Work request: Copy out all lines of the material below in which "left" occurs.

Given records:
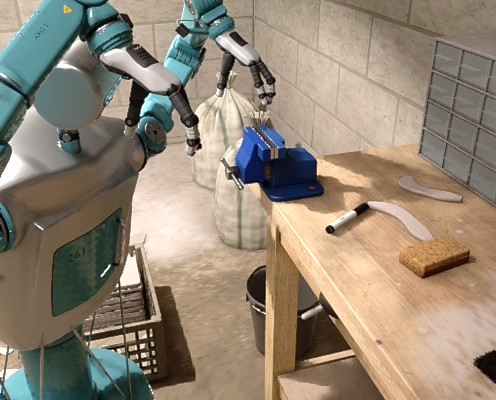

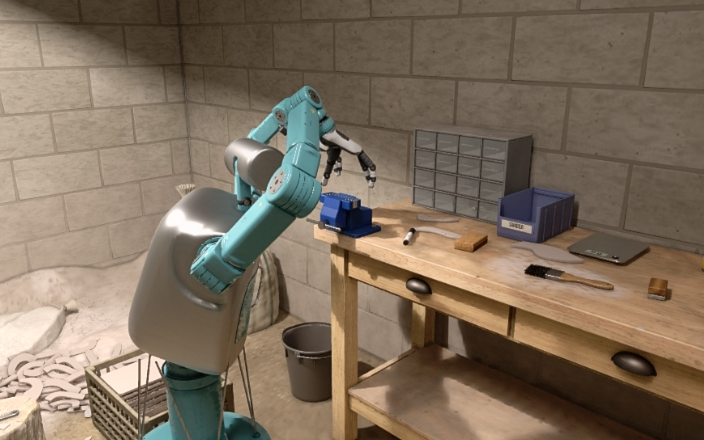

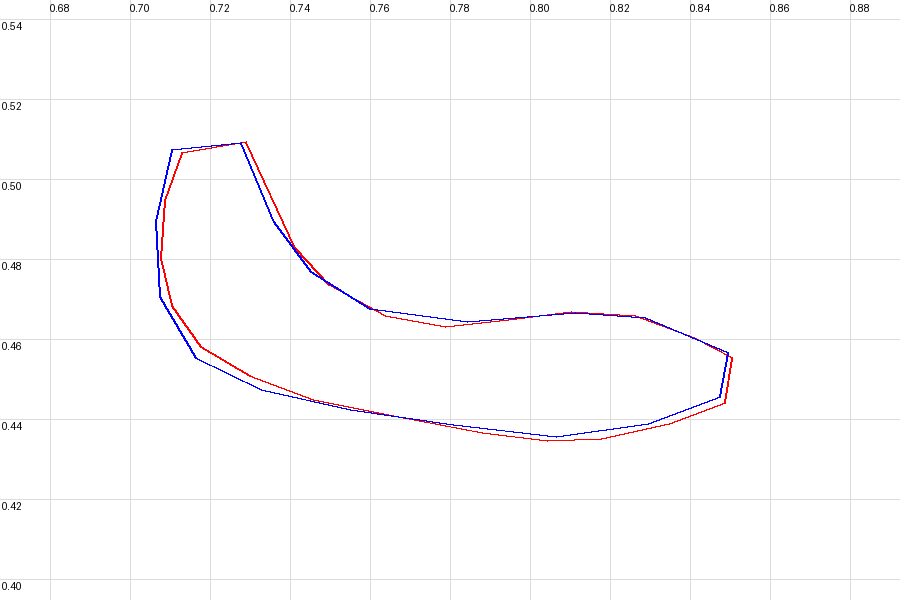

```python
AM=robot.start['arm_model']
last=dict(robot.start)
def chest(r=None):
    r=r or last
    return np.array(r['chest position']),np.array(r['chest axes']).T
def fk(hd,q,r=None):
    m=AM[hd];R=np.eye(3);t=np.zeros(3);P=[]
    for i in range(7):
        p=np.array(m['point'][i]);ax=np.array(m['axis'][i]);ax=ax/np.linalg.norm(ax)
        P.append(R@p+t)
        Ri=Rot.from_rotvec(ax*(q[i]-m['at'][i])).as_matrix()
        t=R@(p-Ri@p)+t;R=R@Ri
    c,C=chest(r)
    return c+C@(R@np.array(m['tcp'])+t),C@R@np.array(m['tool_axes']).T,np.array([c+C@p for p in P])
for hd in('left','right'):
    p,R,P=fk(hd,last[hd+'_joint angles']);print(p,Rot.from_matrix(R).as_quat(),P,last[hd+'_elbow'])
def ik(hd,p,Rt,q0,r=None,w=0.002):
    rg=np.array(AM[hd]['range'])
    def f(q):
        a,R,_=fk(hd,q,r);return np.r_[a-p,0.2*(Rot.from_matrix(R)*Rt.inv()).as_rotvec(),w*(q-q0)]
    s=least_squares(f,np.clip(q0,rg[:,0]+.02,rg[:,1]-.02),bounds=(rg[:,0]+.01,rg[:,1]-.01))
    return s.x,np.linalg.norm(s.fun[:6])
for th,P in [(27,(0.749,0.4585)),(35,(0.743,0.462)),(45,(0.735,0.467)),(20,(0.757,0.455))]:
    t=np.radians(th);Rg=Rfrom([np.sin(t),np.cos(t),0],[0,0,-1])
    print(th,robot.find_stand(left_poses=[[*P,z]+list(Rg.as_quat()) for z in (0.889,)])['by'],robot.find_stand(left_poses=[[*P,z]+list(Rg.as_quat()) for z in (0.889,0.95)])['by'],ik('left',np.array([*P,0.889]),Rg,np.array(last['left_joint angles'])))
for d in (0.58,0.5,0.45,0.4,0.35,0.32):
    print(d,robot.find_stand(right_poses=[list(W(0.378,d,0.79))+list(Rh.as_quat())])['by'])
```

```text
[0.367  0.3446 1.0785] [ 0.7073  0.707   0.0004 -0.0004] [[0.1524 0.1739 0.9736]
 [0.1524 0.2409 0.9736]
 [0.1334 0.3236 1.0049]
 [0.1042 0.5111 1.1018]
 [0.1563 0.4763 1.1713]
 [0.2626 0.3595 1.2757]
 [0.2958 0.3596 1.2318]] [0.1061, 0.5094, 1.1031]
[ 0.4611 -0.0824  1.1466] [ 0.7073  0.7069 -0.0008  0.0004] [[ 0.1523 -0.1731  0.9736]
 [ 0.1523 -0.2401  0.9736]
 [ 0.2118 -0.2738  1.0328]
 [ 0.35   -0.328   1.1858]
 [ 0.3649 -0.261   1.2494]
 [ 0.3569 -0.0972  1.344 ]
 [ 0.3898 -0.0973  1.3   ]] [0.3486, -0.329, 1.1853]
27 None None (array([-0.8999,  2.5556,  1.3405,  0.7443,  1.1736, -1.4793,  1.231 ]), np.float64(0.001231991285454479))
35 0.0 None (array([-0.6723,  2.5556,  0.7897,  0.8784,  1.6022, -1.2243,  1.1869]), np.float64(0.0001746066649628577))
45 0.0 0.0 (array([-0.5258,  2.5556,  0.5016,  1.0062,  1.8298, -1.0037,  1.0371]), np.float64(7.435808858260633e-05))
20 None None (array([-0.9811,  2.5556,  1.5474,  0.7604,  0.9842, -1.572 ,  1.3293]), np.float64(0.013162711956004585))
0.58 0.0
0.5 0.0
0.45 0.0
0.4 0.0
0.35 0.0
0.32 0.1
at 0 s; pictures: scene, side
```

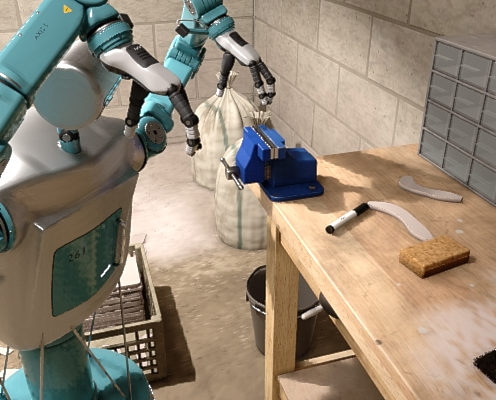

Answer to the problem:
for hd in('left','right'):
    print(th,robot.find_stand(left_poses=[[*P,z]+list(Rg.as_quat()) for z in (0.889,)])['by'],robot.find_stand(left_poses=[[*P,z]+list(Rg.as_quat()) for z in (0.889,0.95)])['by'],ik('left',np.array([*P,0.889]),Rg,np.array(last['left_joint angles'])))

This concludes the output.